Monday, Apr. 07, 1924

Propogandhi

"I still believe it is possible for India to remain within the British Empire." This conservative phrase was uttered not by Lord Reading, Viceroy of India, nor by Ramsay MacDonald. The words are those of the "wonderworker" Mahatma Mohandas Karamchand Gandhi, now recuperating at the Poona mountain-rosort from the effects of confinement in Yeravda Prison for sedition.

According to Gandhi's son Devadas, the Mahatma lost eight of his 98 pounds in prison. This is attributed to his rule to eat only twice a day, at sunrise and sunset, and never more than five articles of diet. (He counts soup seasoned with salt and pepper as three articles.)

His Poona abode became a shrine after his release on Feb. 4 (TIME, Feb. 11). Hindus nocked to receive their marching orders from the father of noncooperation. These were the orders :

"I still put implicit faith in nonviolence, which, if strictly followed by India, will invoke the best in the British people. My hope for the attainment of Swaraj [Home Rule] by non-violence is based upon an immutable belief in the goodness which exists deep down in all human nature. . . . We need not hate Englishmen, though we hate the system they have established. They have given India a system based on force, by which they can feel secure only in the shadow of their forts and guns. We Indians, in turn, hope by our conduct to demonstrate to every Englishman that he is as safe in the remotest corner of India as he professes to feel behind the machine gun."

"What do you mean by Swaraj ?" he was asked.

"A full partnership for India with the other parts of the Empire. Just the same as Canada, South Africa and Australia enjoy. Nor shall we be satisfied until we obtain full citizens' rights throughout the British Dominions for all the King's subjects, irrespective of caste, color or creed."

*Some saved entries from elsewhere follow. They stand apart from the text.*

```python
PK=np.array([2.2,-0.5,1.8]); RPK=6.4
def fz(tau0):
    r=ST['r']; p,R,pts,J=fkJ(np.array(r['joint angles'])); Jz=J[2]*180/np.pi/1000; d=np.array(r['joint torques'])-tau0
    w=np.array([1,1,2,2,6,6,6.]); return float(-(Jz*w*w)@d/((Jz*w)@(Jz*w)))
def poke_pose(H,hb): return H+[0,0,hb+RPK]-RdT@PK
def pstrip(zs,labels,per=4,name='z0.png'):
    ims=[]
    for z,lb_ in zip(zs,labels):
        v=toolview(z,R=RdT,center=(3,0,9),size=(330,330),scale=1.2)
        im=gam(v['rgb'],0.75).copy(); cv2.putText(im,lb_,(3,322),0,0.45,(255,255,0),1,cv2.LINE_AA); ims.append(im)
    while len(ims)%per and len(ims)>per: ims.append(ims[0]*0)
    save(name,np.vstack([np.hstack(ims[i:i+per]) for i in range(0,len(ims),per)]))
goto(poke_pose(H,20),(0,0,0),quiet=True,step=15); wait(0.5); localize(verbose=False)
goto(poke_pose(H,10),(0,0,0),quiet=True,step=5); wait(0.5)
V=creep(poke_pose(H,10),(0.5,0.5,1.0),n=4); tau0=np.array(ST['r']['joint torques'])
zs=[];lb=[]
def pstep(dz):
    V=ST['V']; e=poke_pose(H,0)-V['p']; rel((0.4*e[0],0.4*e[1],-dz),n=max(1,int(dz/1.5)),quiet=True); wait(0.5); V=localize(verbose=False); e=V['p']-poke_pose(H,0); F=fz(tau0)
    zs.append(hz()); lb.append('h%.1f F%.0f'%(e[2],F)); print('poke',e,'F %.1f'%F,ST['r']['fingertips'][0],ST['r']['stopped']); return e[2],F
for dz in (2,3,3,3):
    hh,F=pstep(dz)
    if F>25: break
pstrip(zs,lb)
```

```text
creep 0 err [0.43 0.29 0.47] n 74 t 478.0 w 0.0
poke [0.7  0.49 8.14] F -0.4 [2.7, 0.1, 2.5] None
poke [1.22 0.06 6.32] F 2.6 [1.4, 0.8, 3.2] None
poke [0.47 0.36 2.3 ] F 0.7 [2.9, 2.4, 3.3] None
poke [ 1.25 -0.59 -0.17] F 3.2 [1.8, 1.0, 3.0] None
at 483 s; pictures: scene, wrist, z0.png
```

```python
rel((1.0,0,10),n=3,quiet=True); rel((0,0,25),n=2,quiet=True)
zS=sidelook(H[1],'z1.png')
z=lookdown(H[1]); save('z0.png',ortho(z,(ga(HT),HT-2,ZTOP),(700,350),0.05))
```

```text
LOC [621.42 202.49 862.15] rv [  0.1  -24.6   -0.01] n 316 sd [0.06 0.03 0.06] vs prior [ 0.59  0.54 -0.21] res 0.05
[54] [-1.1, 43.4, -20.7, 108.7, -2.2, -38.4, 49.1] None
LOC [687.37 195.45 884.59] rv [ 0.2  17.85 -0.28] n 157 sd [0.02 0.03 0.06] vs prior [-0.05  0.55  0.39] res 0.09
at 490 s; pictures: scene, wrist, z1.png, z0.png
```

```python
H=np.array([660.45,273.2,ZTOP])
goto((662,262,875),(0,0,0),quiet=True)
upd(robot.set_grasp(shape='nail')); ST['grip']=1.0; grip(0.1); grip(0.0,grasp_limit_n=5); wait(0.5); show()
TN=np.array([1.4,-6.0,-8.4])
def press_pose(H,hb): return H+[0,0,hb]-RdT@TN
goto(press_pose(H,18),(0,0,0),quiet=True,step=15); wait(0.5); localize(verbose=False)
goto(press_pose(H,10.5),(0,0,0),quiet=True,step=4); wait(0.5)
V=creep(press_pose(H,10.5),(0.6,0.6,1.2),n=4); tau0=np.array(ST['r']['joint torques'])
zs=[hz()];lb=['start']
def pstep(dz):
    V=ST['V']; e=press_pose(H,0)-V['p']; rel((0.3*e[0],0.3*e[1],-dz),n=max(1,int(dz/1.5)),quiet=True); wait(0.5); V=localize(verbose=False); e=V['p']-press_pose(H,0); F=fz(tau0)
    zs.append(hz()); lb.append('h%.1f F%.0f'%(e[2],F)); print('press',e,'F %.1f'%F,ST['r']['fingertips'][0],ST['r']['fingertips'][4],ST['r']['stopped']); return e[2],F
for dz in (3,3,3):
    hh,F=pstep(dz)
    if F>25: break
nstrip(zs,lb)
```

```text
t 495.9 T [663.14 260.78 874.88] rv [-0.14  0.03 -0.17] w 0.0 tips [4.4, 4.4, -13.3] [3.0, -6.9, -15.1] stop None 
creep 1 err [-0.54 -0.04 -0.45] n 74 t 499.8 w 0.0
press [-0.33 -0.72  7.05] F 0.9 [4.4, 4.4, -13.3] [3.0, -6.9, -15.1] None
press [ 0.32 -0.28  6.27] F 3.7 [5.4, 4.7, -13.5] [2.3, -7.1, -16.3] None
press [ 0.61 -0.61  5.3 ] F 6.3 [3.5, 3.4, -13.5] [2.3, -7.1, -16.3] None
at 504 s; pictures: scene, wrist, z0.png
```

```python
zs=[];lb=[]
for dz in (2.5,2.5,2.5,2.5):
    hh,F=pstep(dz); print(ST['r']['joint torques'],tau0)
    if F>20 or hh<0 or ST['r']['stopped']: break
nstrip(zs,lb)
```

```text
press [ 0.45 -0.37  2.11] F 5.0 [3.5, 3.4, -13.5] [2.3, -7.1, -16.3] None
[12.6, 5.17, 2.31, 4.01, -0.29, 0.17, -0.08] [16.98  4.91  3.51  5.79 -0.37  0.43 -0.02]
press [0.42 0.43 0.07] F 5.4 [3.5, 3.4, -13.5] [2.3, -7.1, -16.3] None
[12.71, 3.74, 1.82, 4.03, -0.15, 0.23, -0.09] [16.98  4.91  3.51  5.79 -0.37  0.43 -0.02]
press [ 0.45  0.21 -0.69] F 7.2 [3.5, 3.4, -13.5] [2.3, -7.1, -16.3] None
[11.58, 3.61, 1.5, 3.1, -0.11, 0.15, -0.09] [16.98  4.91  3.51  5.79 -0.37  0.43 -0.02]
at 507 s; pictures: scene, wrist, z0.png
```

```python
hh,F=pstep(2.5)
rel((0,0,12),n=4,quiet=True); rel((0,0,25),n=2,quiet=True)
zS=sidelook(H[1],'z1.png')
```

Closer questioning showed that he still favored boycotting the Indian Legislative Councils set up by the Montagu Reform Laws, as he still believed that Indians "should not participate in the councils until Britain suffered a change of heart."

Gandhi was arrested in 1922, after his failure to prevent his noncooperating followers from committing acts of violence against the British Raj. He declared that his views on politics and religion had undergone no change in prison. He objected to the tendency to make a saint of him.

"I think that word 'saint' should be ruled out of present life," he said. "It is too sacred a word to be lightly applied to anybody, much less to one like myself, who claims only to be a humble searcher after truth."